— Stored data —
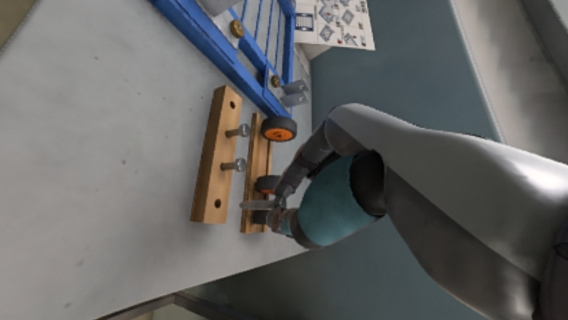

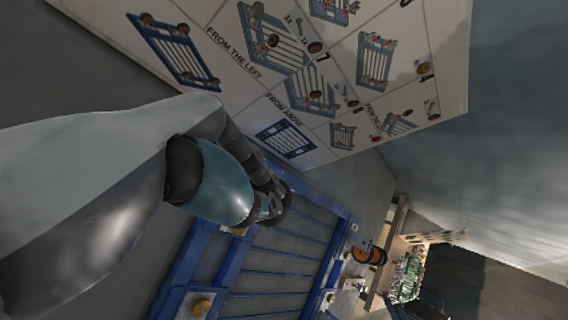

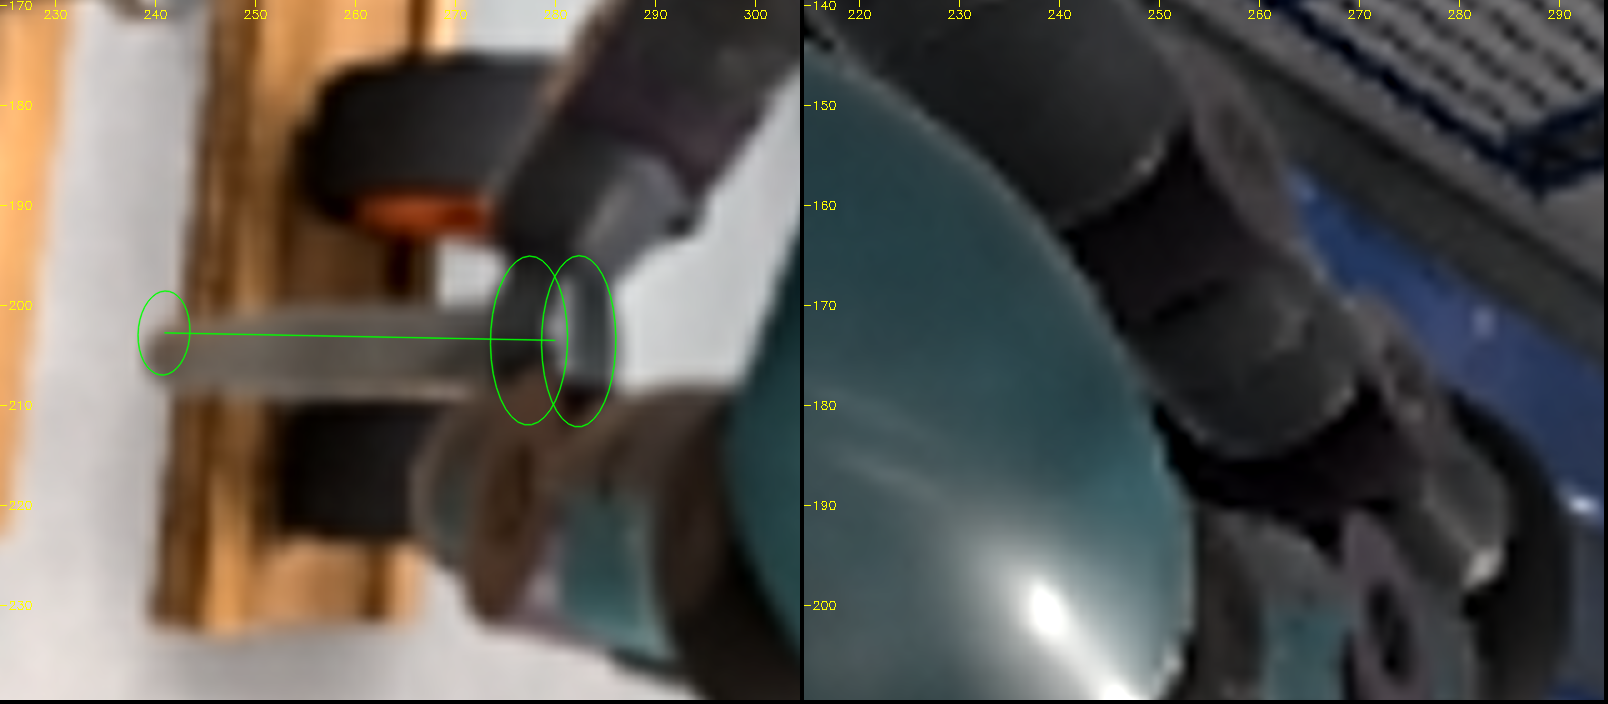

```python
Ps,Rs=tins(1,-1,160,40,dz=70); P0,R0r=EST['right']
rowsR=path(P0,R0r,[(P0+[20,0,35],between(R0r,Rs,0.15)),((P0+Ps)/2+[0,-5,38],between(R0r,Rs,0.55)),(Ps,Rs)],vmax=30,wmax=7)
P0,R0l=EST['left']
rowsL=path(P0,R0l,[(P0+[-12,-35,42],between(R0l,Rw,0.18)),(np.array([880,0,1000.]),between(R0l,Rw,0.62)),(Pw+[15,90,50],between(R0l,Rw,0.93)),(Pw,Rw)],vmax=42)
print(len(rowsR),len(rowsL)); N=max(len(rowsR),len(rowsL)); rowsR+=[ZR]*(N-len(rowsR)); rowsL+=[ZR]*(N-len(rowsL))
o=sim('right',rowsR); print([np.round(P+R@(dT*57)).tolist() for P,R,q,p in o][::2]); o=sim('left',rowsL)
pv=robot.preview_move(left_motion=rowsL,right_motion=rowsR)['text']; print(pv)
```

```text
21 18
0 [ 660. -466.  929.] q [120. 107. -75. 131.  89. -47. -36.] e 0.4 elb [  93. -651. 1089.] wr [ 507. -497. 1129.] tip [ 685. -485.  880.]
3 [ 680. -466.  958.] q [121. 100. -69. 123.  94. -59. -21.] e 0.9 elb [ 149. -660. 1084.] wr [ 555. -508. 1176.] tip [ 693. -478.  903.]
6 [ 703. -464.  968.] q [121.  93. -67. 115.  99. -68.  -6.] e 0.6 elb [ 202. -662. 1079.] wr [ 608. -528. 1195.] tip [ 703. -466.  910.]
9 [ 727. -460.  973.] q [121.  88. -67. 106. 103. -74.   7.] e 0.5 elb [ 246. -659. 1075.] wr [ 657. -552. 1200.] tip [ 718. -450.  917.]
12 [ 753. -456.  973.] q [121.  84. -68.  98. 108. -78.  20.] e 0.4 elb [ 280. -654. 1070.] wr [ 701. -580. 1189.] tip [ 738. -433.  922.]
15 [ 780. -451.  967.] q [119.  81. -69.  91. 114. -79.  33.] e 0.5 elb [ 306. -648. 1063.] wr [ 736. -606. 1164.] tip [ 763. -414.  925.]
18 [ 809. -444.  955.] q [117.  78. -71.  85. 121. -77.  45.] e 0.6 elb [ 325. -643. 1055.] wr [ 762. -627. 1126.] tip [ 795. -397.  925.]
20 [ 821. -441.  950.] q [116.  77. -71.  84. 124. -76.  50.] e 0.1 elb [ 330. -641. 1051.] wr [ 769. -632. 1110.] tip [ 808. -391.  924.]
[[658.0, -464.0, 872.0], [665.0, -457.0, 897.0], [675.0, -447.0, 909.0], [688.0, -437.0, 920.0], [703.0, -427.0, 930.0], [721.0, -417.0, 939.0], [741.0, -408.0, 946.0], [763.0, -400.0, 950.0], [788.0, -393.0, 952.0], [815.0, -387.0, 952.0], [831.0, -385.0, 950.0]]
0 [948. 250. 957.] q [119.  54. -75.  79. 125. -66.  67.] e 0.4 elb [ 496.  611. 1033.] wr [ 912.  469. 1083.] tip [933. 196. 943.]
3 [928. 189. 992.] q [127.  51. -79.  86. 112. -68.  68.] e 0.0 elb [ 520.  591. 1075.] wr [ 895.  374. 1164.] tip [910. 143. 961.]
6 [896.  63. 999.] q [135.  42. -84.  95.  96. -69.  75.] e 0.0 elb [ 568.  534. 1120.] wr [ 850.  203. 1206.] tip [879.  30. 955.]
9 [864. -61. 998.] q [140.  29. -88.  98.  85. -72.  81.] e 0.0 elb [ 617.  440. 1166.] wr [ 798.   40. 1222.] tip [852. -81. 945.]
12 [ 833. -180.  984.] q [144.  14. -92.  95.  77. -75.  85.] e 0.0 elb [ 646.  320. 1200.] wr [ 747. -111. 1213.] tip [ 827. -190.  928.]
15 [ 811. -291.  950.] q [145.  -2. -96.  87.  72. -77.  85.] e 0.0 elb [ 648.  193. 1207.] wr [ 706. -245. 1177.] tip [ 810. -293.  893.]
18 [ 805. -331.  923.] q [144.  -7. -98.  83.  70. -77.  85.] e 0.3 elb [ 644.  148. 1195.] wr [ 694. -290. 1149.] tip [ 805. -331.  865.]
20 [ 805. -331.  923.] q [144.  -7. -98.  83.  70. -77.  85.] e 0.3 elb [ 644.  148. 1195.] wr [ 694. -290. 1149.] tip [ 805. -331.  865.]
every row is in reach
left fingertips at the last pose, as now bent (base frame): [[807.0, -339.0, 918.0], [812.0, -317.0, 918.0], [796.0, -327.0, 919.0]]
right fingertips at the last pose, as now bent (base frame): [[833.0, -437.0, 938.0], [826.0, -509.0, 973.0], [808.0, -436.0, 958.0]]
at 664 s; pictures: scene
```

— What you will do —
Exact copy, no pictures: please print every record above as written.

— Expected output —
```python
Ps,Rs=tins(1,-1,160,40,dz=70); P0,R0r=EST['right']
rowsR=path(P0,R0r,[(P0+[20,0,35],between(R0r,Rs,0.15)),((P0+Ps)/2+[0,-5,38],between(R0r,Rs,0.55)),(Ps,Rs)],vmax=30,wmax=7)
P0,R0l=EST['left']
rowsL=path(P0,R0l,[(P0+[-12,-35,42],between(R0l,Rw,0.18)),(np.array([880,0,1000.]),between(R0l,Rw,0.62)),(Pw+[15,90,50],between(R0l,Rw,0.93)),(Pw,Rw)],vmax=42)
print(len(rowsR),len(rowsL)); N=max(len(rowsR),len(rowsL)); rowsR+=[ZR]*(N-len(rowsR)); rowsL+=[ZR]*(N-len(rowsL))
o=sim('right',rowsR); print([np.round(P+R@(dT*57)).tolist() for P,R,q,p in o][::2]); o=sim('left',rowsL)
pv=robot.preview_move(left_motion=rowsL,right_motion=rowsR)['text']; print(pv)
```

```text
21 18
0 [ 660. -466.  929.] q [120. 107. -75. 131.  89. -47. -36.] e 0.4 elb [  93. -651. 1089.] wr [ 507. -497. 1129.] tip [ 685. -485.  880.]
3 [ 680. -466.  958.] q [121. 100. -69. 123.  94. -59. -21.] e 0.9 elb [ 149. -660. 1084.] wr [ 555. -508. 1176.] tip [ 693. -478.  903.]
6 [ 703. -464.  968.] q [121.  93. -67. 115.  99. -68.  -6.] e 0.6 elb [ 202. -662. 1079.] wr [ 608. -528. 1195.] tip [ 703. -466.  910.]
9 [ 727. -460.  973.] q [121.  88. -67. 106. 103. -74.   7.] e 0.5 elb [ 246. -659. 1075.] wr [ 657. -552. 1200.] tip [ 718. -450.  917.]
12 [ 753. -456.  973.] q [121.  84. -68.  98. 108. -78.  20.] e 0.4 elb [ 280. -654. 1070.] wr [ 701. -580. 1189.] tip [ 738. -433.  922.]
15 [ 780. -451.  967.] q [119.  81. -69.  91. 114. -79.  33.] e 0.5 elb [ 306. -648. 1063.] wr [ 736. -606. 1164.] tip [ 763. -414.  925.]
18 [ 809. -444.  955.] q [117.  78. -71.  85. 121. -77.  45.] e 0.6 elb [ 325. -643. 1055.] wr [ 762. -627. 1126.] tip [ 795. -397.  925.]
20 [ 821. -441.  950.] q [116.  77. -71.  84. 124. -76.  50.] e 0.1 elb [ 330. -641. 1051.] wr [ 769. -632. 1110.] tip [ 808. -391.  924.]
[[658.0, -464.0, 872.0], [665.0, -457.0, 897.0], [675.0, -447.0, 909.0], [688.0, -437.0, 920.0], [703.0, -427.0, 930.0], [721.0, -417.0, 939.0], [741.0, -408.0, 946.0], [763.0, -400.0, 950.0], [788.0, -393.0, 952.0], [815.0, -387.0, 952.0], [831.0, -385.0, 950.0]]
0 [948. 250. 957.] q [119.  54. -75.  79. 125. -66.  67.] e 0.4 elb [ 496.  611. 1033.] wr [ 912.  469. 1083.] tip [933. 196. 943.]
3 [928. 189. 992.] q [127.  51. -79.  86. 112. -68.  68.] e 0.0 elb [ 520.  591. 1075.] wr [ 895.  374. 1164.] tip [910. 143. 961.]
6 [896.  63. 999.] q [135.  42. -84.  95.  96. -69.  75.] e 0.0 elb [ 568.  534. 1120.] wr [ 850.  203. 1206.] tip [879.  30. 955.]
9 [864. -61. 998.] q [140.  29. -88.  98.  85. -72.  81.] e 0.0 elb [ 617.  440. 1166.] wr [ 798.   40. 1222.] tip [852. -81. 945.]
12 [ 833. -180.  984.] q [144.  14. -92.  95.  77. -75.  85.] e 0.0 elb [ 646.  320. 1200.] wr [ 747. -111. 1213.] tip [ 827. -190.  928.]
15 [ 811. -291.  950.] q [145.  -2. -96.  87.  72. -77.  85.] e 0.0 elb [ 648.  193. 1207.] wr [ 706. -245. 1177.] tip [ 810. -293.  893.]
18 [ 805. -331.  923.] q [144.  -7. -98.  83.  70. -77.  85.] e 0.3 elb [ 644.  148. 1195.] wr [ 694. -290. 1149.] tip [ 805. -331.  865.]
20 [ 805. -331.  923.] q [144.  -7. -98.  83.  70. -77.  85.] e 0.3 elb [ 644.  148. 1195.] wr [ 694. -290. 1149.] tip [ 805. -331.  865.]
every row is in reach
left fingertips at the last pose, as now bent (base frame): [[807.0, -339.0, 918.0], [812.0, -317.0, 918.0], [796.0, -327.0, 919.0]]
right fingertips at the last pose, as now bent (base frame): [[833.0, -437.0, 938.0], [826.0, -509.0, 973.0], [808.0, -436.0, 958.0]]
at 664 s; pictures: scene
```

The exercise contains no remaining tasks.